Graphene Semiconductors – The Next Big Innovation in Electronics?
By now, since first being patented in 2006, you may have heard of a remarkable new material called graphene. Stronger and lighter than any other manmade material and 200 times more conductive than copper, graphene is seemingly set to turn the electronics world on its head. Or is it? You see graphene, while bearing some amazing properties has proven very hard for engineers and scientists to work with.
What is graphene?
Graphene, is a crystalline formation of carbon atoms in a distinct hexagonal arrangement. Due to this atomic arrangement at the microscopic level, graphene has distinct zero-gap semiconductor properties that allow for the flow of electrons much easier than other conductor materials. The other property that makes graphene so interesting to researchers is its strength. Graphene is strong for the same reason that diamonds are so strong. The electrical interaction that bonds atoms together is especially strong in carbon atoms, which comprise both materials.
Why are researchers so interested in graphene?
In electronics the main interest is in improving semiconductor technology. Currently our electronics utilize silicon based transistor technology. One of the main problems we face today is that there seems to be a limit to how small we can make logic gates at the microscopic level and still have them be able to be able to withstand the electrical currents required to make them work. Researchers have found that Graphene based transistor gates can operate with a lot less energy therefore operate at a much higher clock speed without harming the chip. This means potentially smaller and more stable computing devices than ever before opening a new world of electronics innovation.
Why isn’t graphene based electronics everywhere now?

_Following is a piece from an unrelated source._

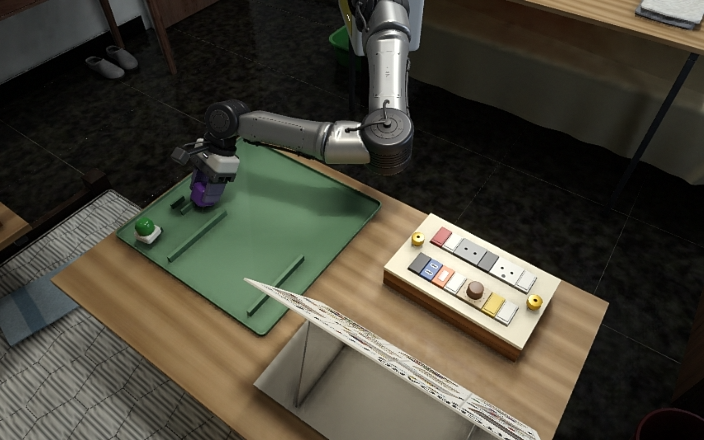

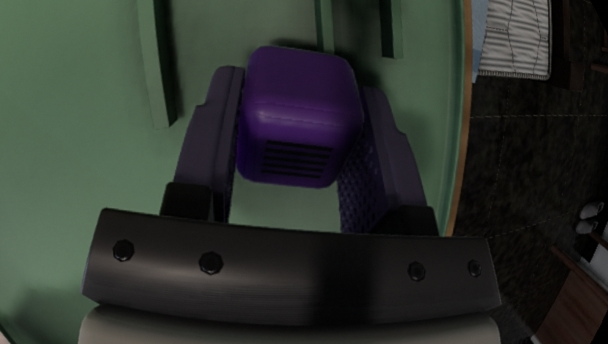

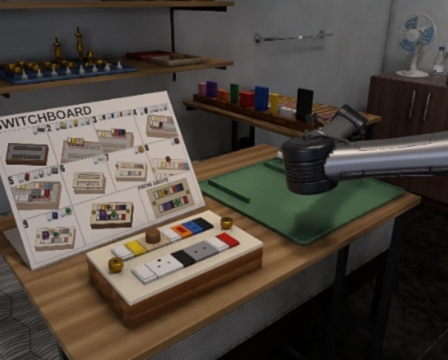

Well the short answer is graphene is very hard for manufacturers to use. While very strong in its two-dimensional arrangement, it is very hard to form into the shapes needed to produce new devices. In addition, the chemical and mechanical processes such as wafer bonding used in silicon based semiconductor manufacture vary greatly from the processes needed to make graphene transistors. Thus the machines and infrastructure needed to mass produce simply do not exist. But this has not stopped the scientific community from developing new ideas for this amazing material and the next leap forward in electronics could be just around the corner.